For me, there are few things more reassuring than visiting my favourite café during the vac. All it takes is cup of coffee, and in no time at all, I’m overcome with the feeling that I never even left. Everything is familiar and comforting, yet there’s now time to catch up on all the things you’d missed out in Oxford.
However, the fun is short-lived. After a brief period of respite, you’re left with an overwhelming amount of time to fill. In the end, the vac is never all it’s cracked up to be. What you envisioned as six weeks of non-stop fun, instead plays out as long days spent in the house alone. Plans fall through, friends are busy and you’re faced with the fact that in your absence, people have developed lives separate from yours. Compared to the bustling social life of college, the vac is lonely.
The novelty of being back home wears off and the feeling of normality morphs into boredom. With nothing else to do, there’s only one option left: work. But, removed from the structure of term, revising for collections can seem like an insurmountable task.

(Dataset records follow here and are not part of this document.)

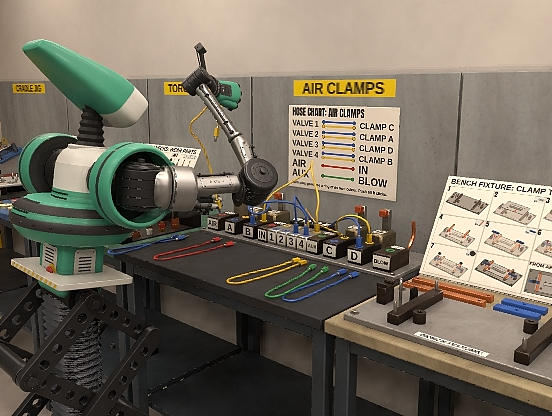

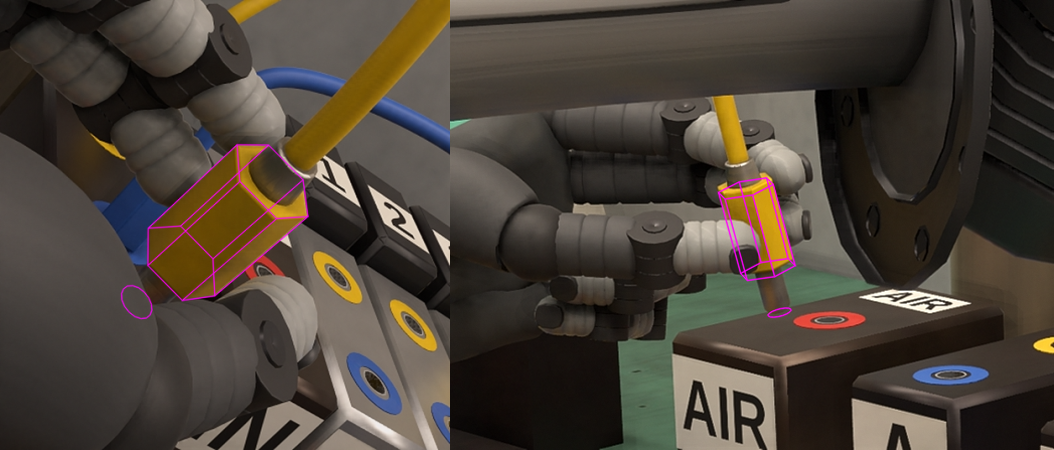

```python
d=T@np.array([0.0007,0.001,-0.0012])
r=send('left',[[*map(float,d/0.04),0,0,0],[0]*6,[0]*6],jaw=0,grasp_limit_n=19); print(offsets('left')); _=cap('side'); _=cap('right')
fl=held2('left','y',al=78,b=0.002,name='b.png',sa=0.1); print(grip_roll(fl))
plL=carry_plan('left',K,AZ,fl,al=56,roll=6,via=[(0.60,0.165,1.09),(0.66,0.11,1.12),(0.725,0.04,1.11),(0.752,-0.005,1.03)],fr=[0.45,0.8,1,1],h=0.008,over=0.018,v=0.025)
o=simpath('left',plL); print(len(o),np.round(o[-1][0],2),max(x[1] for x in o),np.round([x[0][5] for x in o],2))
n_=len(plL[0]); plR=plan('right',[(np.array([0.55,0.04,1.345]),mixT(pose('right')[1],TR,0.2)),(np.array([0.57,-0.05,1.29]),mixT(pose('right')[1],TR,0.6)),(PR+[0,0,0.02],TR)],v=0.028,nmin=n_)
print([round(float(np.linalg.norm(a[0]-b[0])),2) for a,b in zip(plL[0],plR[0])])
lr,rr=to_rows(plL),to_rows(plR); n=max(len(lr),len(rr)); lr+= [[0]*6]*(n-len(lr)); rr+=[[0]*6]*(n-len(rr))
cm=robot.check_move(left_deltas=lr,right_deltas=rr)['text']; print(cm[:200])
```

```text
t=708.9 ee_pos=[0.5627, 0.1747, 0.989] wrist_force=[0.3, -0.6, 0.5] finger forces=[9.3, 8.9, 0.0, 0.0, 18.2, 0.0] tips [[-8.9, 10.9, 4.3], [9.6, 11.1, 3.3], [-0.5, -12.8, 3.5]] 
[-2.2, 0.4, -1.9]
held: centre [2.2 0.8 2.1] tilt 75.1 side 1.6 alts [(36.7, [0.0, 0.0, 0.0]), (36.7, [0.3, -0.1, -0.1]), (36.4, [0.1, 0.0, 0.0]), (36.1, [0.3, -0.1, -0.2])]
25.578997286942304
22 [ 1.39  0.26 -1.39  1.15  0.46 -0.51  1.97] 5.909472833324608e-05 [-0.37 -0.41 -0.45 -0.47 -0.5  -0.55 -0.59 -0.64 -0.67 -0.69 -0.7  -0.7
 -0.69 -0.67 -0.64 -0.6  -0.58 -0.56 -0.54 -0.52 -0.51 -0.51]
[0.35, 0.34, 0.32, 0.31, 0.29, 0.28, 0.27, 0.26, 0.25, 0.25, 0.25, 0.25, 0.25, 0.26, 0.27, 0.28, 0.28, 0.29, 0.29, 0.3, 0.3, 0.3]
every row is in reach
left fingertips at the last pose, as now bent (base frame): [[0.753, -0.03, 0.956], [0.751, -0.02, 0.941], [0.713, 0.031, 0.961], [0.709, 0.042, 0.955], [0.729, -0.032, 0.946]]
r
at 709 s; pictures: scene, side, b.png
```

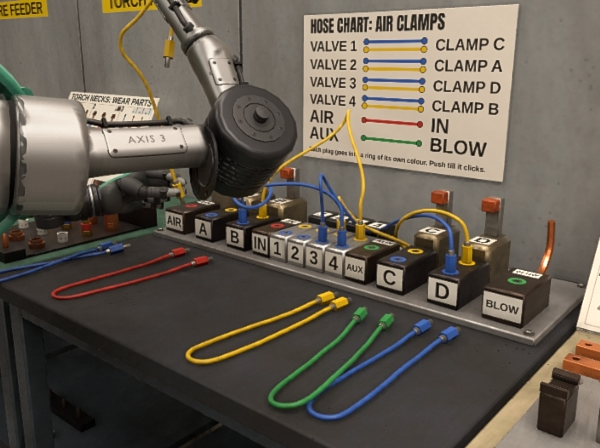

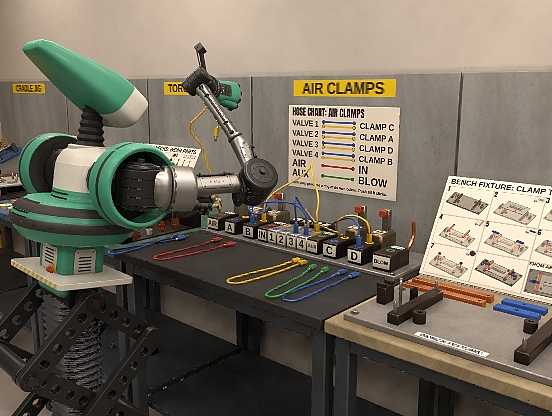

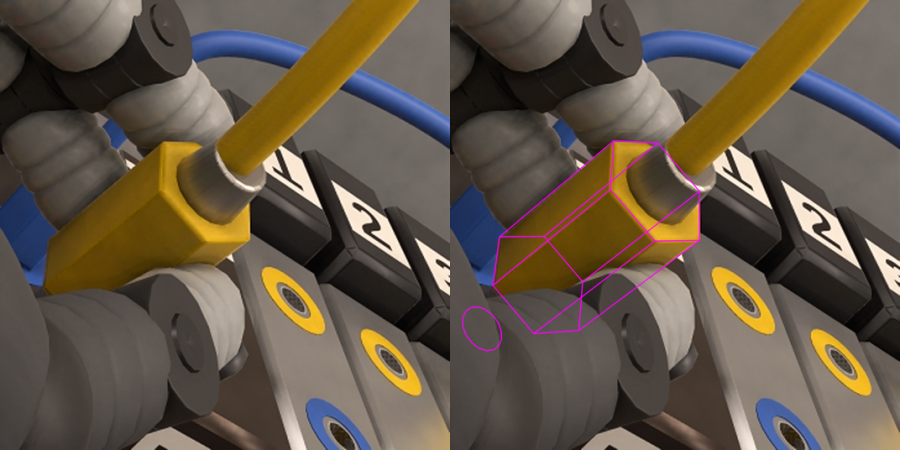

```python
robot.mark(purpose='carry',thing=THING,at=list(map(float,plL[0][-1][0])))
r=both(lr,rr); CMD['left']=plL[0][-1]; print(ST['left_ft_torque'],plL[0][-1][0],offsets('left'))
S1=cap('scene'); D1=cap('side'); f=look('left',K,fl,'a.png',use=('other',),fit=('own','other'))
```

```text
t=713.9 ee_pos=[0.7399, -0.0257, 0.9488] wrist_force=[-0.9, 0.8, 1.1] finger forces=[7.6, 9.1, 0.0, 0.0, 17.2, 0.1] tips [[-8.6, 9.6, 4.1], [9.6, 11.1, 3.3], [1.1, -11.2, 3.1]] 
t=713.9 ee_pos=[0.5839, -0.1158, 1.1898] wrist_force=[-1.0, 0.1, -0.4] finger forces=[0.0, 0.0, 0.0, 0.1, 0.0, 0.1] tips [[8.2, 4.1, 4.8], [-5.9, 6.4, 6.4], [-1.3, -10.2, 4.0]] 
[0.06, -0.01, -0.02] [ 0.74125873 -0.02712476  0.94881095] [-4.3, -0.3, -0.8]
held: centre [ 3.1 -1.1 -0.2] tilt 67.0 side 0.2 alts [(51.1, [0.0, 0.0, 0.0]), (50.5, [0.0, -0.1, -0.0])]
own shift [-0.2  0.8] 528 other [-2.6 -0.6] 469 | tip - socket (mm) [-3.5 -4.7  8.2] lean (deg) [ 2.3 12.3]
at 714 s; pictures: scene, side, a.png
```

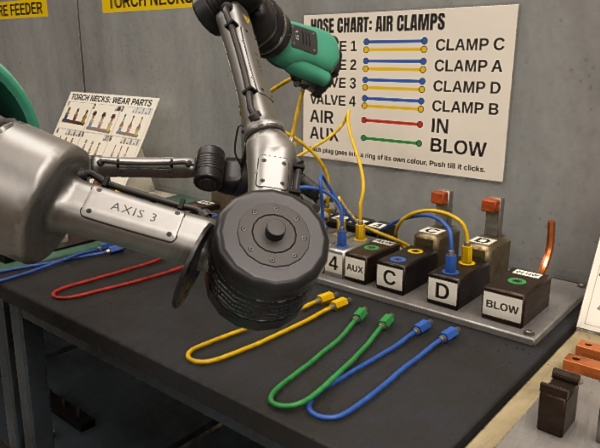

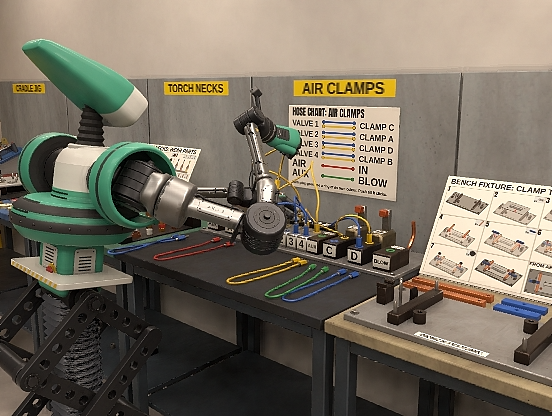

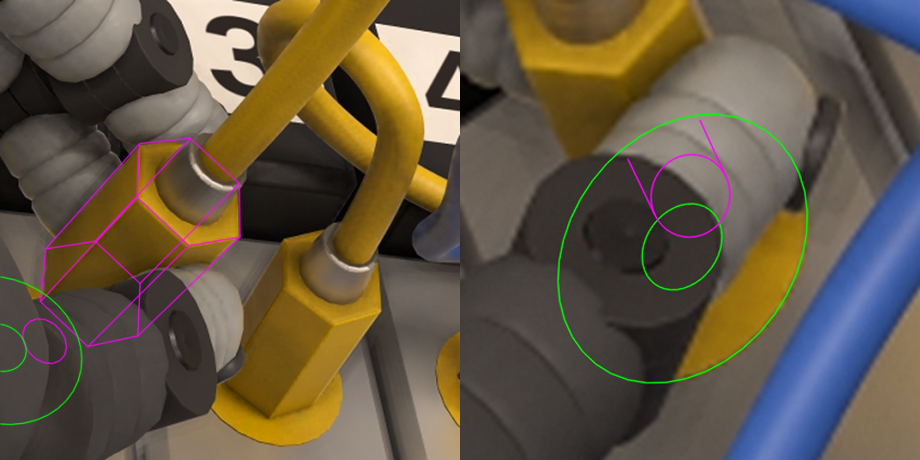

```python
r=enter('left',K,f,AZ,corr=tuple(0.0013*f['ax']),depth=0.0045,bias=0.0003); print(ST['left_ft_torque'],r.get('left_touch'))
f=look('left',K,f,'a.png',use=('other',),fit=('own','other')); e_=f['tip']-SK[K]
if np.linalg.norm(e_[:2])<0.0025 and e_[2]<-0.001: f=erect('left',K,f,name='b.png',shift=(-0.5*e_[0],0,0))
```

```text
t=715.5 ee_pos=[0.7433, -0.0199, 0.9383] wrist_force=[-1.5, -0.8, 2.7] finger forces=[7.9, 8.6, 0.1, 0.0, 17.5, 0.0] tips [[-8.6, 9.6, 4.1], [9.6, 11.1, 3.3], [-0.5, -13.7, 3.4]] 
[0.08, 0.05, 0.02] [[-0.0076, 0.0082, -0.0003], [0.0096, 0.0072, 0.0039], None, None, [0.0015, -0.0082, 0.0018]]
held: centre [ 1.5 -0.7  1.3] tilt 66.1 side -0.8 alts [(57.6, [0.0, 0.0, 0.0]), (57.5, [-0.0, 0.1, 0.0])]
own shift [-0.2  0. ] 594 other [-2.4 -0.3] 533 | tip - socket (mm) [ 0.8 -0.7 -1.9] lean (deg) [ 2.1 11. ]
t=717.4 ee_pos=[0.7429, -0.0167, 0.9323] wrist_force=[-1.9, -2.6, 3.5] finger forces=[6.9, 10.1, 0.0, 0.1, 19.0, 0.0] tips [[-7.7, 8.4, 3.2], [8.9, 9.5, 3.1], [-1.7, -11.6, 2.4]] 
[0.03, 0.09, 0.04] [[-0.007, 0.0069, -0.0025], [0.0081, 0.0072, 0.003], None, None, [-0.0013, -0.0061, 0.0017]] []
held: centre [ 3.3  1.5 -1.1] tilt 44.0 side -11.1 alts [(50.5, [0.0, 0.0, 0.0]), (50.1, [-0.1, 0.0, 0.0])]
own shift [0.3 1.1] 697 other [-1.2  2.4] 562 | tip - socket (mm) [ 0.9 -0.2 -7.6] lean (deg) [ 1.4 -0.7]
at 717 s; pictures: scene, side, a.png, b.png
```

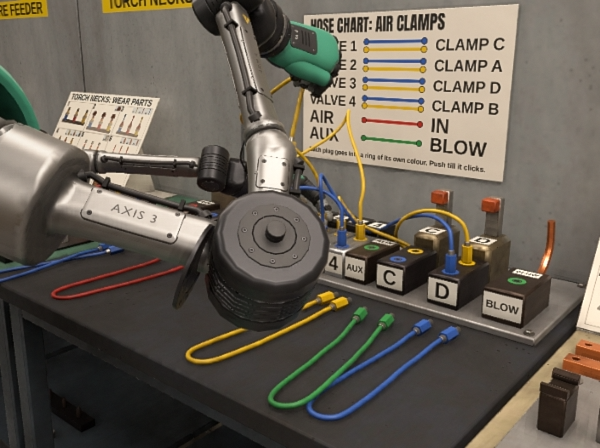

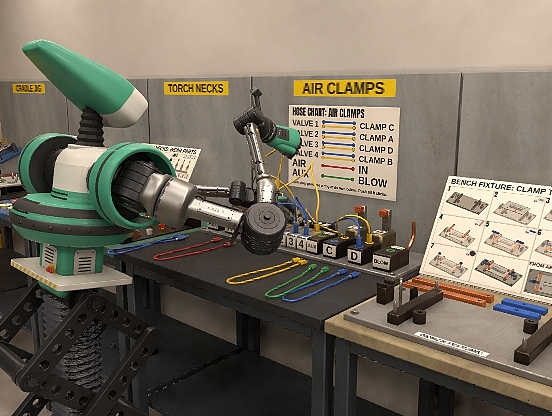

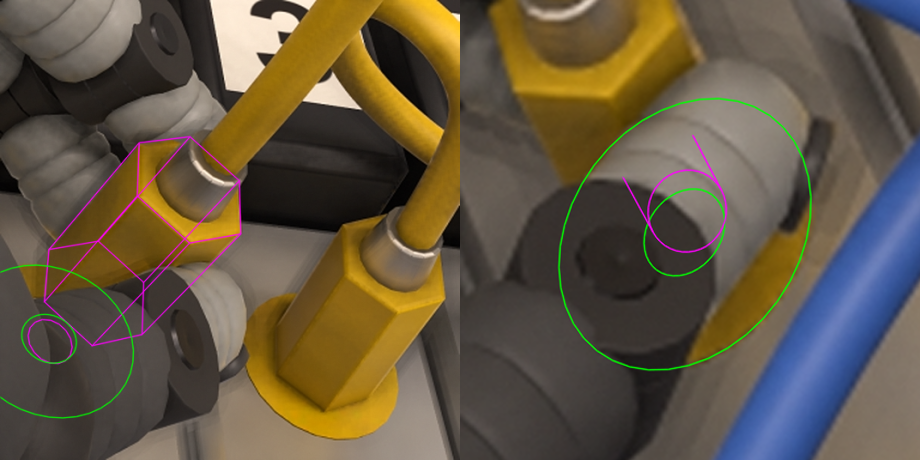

Before you know it, you’re ten episodes into a Netflix binge, contemplating your love-hate relationship with Riverdale and wondering where exactly it all went wrong.
As much as Oxford can be overwhelming, it does have a unique atmosphere. Although it can get tough, there’s a sense that everyone is in the same boat. It’s this camaraderie- both spoken and unspoken- that makes the whole experience manageable. By comparison, revising at home in the vac can feel like trying to get blood out of a stone. Being in Oxford makes academic work so much easier. It means living within walking distance of several libraries, having the motivation that comes from being surrounding by other students and access all the resources you need. And when the pressure becomes too much, there are people to turn to. Welfare officers, peer mentors, chaplains- none of these resources are available when you’re away.
Especially for those who don’t know many people at Oxbridge, or at university at all, it can hard to find anyone who understands your frustration. In contrast, living close to friends means that there’s always someone to turn to for a chat or a cup of tea. Though college may feel claustrophobic at times, there’s a real sense of community. The friendships I’ve made at Oxford so far are some of the ones I treasure most. There’s also no shortage of activities to fill your precious free time with. It wouldn’t be an exaggeration to say that there’s something for everybody. It’s the stark contrast between this hive of activity and the comparative boredom of the vac that makes me appreciate the University for what it is.
The fun is short-lived. After a brief period of respite, you’re left with an overwhelming amount of time to fill.
I may miss home when I’m at Oxford, but at the same time, I miss Oxford when I’m at home. And therein lies the problem. It’s a classic case of the grass being greener on the other side. When it comes down to it, I don’t think that being at home is better than being at Oxford or vice versa. Both environments have their advantages and disadvantages. But it’s the experience of dividing my time between both that I find most difficult. Oxford is a bubble in every sense of the word. Combine that with the inconvenience of lugging your possessions from one place to another and it becomes hard to ever feel settled.
So, what’s the solution? The answer lies not in comparing the two worlds, but in appreciating both. It’s an enormous privilege to study at a university like Oxford; it’s also a relief to escape from it sometimes. By cherishing the time we spend at Oxford and time we spend at home, it might just be possible to reconcile the two.